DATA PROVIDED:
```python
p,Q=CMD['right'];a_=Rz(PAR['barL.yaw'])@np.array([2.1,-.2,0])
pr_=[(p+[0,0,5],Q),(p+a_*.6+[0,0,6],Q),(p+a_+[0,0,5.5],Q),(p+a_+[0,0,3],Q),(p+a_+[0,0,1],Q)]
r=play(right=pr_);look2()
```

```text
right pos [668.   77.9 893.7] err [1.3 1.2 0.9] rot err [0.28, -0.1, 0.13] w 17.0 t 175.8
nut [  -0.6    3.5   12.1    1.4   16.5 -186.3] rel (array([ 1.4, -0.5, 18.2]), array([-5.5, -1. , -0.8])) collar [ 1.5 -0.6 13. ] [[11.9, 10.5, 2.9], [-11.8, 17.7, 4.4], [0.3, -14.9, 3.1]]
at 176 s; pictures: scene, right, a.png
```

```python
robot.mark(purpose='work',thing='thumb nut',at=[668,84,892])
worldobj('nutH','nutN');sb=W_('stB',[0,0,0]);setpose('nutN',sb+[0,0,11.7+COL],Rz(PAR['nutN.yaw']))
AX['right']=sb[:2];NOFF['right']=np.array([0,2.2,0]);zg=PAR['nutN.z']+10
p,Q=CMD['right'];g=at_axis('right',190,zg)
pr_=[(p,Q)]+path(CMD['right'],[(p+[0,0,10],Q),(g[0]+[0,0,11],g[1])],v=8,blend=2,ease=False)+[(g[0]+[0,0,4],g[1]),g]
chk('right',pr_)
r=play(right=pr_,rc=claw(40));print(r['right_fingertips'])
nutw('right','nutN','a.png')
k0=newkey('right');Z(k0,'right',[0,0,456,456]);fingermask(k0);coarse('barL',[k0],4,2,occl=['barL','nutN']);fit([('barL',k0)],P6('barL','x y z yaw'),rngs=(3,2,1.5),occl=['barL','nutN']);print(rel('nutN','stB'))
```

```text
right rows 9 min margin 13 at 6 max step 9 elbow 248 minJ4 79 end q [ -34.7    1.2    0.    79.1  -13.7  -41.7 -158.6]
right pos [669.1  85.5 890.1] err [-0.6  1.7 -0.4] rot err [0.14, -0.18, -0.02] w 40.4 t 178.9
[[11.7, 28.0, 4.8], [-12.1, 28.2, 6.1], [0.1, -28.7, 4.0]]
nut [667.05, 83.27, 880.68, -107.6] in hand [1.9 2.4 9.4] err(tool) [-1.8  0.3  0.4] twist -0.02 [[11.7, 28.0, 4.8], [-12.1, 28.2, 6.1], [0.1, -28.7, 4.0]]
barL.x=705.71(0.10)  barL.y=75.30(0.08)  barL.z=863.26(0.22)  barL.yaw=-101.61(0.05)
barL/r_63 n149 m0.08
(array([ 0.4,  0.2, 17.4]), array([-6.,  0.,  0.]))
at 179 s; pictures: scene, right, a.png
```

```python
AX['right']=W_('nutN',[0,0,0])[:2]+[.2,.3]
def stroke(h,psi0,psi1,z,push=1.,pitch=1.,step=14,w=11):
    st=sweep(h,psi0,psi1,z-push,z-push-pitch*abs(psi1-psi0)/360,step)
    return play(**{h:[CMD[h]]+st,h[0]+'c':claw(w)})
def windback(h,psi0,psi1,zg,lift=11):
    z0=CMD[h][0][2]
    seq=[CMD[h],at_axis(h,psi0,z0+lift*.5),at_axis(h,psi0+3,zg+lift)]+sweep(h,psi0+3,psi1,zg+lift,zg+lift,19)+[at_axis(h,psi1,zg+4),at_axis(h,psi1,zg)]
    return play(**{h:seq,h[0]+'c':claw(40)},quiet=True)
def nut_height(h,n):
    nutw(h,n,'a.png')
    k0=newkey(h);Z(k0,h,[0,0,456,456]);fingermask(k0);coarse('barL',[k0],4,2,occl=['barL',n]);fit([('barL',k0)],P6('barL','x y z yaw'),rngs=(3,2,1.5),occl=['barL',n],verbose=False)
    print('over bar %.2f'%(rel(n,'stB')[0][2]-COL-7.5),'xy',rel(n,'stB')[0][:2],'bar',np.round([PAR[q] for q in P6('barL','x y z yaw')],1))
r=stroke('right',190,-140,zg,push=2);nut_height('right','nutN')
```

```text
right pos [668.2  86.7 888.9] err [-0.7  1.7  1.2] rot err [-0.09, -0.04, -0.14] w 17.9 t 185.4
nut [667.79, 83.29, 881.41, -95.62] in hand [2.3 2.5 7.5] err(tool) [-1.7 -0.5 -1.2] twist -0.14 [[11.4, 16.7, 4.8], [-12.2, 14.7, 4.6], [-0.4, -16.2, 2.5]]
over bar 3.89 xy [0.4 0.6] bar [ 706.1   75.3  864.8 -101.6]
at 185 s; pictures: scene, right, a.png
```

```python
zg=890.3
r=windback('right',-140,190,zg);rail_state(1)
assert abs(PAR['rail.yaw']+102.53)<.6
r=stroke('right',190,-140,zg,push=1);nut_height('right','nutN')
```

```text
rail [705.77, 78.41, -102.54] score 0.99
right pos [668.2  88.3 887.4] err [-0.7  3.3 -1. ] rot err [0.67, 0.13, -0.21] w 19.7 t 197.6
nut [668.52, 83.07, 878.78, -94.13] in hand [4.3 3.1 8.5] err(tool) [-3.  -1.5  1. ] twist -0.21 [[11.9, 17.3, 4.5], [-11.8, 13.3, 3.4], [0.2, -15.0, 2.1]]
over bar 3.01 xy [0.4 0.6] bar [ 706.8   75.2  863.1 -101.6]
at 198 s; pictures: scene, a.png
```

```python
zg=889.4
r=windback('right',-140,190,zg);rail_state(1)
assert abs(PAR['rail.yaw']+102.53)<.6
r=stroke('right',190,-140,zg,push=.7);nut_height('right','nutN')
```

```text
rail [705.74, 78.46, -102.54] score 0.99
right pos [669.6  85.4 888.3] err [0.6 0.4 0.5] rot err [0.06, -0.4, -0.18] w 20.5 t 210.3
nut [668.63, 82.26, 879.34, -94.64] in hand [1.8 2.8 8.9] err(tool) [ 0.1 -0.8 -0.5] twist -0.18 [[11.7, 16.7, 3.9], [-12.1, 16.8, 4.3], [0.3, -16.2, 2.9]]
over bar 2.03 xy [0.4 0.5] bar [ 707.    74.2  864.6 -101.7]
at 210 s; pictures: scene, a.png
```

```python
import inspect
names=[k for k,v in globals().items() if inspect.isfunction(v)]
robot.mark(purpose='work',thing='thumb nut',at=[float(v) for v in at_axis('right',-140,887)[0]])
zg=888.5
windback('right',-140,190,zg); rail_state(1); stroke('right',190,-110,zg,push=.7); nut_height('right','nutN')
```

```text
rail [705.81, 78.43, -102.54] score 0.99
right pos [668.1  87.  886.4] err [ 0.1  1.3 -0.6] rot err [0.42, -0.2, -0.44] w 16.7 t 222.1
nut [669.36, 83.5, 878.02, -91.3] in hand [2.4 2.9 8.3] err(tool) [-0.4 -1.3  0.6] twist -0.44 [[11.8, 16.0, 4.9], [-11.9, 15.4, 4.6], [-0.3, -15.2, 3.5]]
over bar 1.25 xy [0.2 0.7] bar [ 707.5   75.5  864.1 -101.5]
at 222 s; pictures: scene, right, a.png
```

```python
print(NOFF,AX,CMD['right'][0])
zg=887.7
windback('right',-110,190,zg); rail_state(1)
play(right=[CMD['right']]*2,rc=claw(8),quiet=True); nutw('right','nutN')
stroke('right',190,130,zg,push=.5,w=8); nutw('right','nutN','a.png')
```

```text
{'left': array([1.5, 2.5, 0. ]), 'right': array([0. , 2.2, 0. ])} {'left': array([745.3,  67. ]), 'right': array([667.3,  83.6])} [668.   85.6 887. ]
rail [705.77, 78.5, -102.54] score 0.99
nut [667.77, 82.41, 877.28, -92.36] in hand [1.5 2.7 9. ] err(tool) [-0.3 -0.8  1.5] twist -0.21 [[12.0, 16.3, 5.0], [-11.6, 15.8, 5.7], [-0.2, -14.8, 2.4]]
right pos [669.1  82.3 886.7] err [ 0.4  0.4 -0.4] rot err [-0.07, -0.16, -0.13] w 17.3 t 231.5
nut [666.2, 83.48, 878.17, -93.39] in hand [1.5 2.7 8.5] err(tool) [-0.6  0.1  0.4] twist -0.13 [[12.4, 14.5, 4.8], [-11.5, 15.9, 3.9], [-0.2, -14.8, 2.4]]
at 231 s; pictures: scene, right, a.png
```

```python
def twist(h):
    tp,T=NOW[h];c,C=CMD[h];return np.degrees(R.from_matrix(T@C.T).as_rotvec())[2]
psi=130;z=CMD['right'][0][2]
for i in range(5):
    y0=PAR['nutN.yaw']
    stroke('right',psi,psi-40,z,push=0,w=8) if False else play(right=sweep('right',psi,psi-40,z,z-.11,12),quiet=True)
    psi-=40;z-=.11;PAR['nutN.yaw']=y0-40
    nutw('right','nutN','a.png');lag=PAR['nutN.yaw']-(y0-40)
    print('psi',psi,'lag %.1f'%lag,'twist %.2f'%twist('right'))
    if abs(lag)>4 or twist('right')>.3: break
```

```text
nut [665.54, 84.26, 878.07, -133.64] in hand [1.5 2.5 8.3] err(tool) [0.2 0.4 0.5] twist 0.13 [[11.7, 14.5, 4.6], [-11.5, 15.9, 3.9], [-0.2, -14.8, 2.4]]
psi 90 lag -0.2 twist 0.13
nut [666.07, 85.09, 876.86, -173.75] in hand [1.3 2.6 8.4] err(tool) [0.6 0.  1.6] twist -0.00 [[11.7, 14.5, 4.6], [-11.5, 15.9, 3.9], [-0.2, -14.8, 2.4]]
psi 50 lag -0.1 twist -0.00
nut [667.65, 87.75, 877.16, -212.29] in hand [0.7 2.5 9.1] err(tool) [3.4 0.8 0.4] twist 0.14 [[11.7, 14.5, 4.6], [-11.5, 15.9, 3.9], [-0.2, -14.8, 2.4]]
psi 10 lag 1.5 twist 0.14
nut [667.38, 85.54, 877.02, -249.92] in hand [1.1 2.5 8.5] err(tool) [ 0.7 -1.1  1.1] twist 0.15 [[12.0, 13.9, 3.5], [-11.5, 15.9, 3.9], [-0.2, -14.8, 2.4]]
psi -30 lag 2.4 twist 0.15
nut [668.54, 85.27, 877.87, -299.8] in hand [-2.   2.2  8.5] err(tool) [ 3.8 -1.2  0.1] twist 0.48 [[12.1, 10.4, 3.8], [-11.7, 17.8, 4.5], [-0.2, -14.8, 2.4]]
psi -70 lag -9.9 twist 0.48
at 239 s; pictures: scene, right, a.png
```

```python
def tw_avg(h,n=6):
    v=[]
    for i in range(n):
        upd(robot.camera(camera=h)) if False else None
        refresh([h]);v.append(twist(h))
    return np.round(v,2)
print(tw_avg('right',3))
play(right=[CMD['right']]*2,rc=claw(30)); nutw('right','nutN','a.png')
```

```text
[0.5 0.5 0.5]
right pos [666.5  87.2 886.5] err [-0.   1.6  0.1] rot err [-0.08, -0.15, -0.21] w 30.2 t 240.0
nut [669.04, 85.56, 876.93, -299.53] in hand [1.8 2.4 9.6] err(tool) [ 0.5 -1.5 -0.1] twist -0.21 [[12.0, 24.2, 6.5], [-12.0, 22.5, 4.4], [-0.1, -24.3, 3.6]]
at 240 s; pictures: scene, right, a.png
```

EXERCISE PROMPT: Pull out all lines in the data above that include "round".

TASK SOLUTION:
    print('over bar %.2f'%(rel(n,'stB')[0][2]-COL-7.5),'xy',rel(n,'stB')[0][:2],'bar',np.round([PAR[q] for q in P6('barL','x y z yaw')],1))
    return np.round(v,2)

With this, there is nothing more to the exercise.